In the following pages we attempt to analyze the proletarian movements that have been shaking the world despite the Covid-19 and the related lock-downs and the war in Ukraine, against the misery of life in the capitalist society and in opposition to State’s inter-class mobilization efforts. This text is neither supposed to be a chronology of these proletarian movements nor an exhaustive detailed account of day-to-day militant and organizational activity “on the ground”. There are other militants, with more direct connection to these movements than we have, who have assumed these tasks well. We focus on movements that according to us represent the peak of the recent proletarian militancy, while also keeping the militant continuity, reappearing in other form after they had been repressed by the State, giving birth to militant minorities or energizing the existing ones and potentially creating the space for the programmatic ruptures.

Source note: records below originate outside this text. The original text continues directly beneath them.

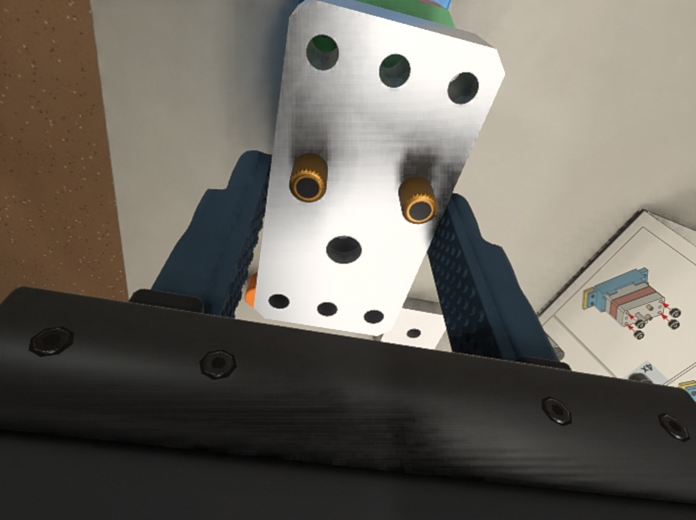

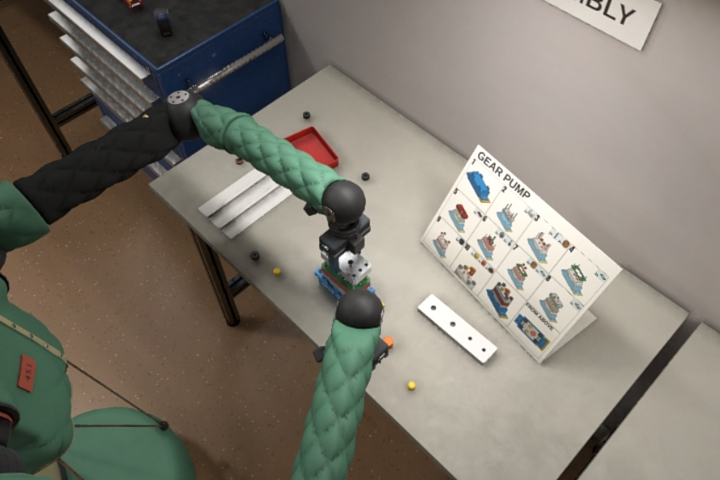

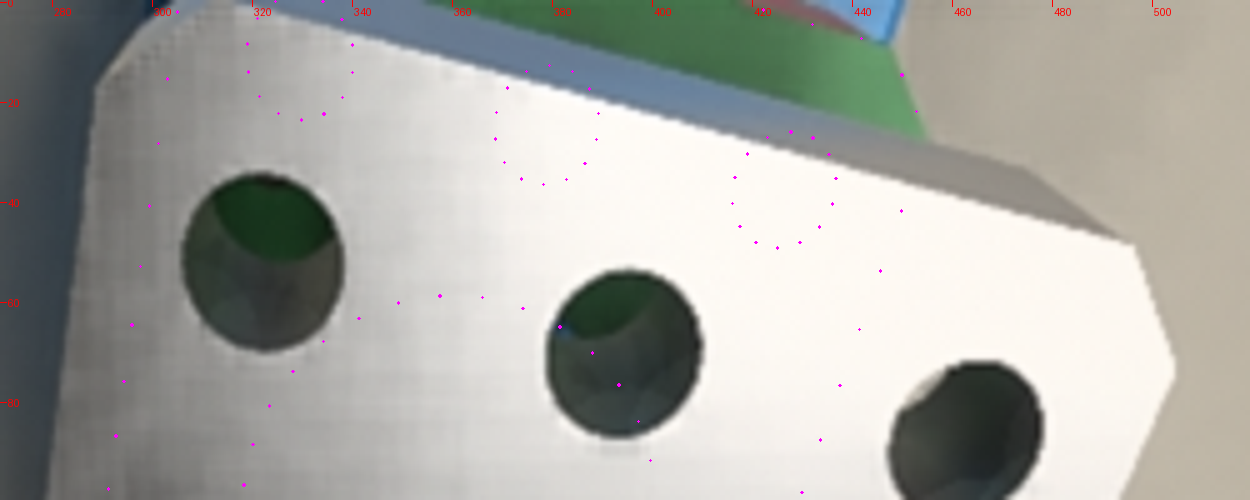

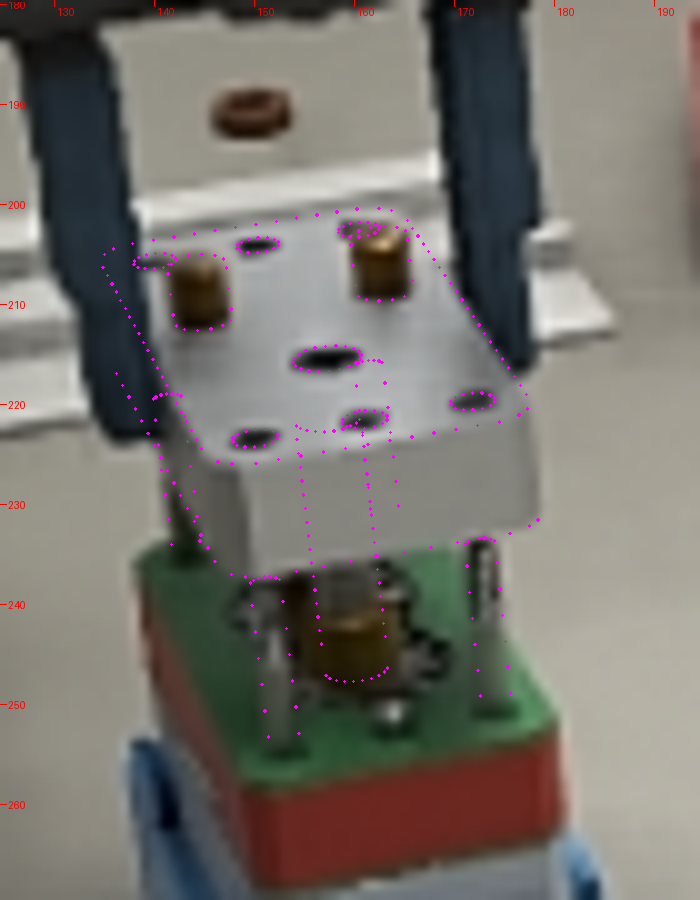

Let’s mention here that we plan to cover the revolutionary defeatist actions of the proletariat in the territory of Russia and Ukraine against the capitalist war (desertions and mutinies on both sides, attacks on recruitment centers, sabotage of war efforts, subversion of the recent mobilization in Russia, etc.) in a separate material. We also have to mention here January riots in Kazakhstan triggered by the high fuel prices, although we don’t talk about it in detail in the following text. It was a very strong eruption of proletarian anger and contained some insurrectional moments which led the local bourgeoisie to call for reinforcements from Russia and other CTSO (Collective Security Treaty Organization) countries to crush it and prevent it to develop into a full-scale proletarian insurrection. We have published on our blog a collection of militant materials from various groups reporting on the movement in Kazakhstan.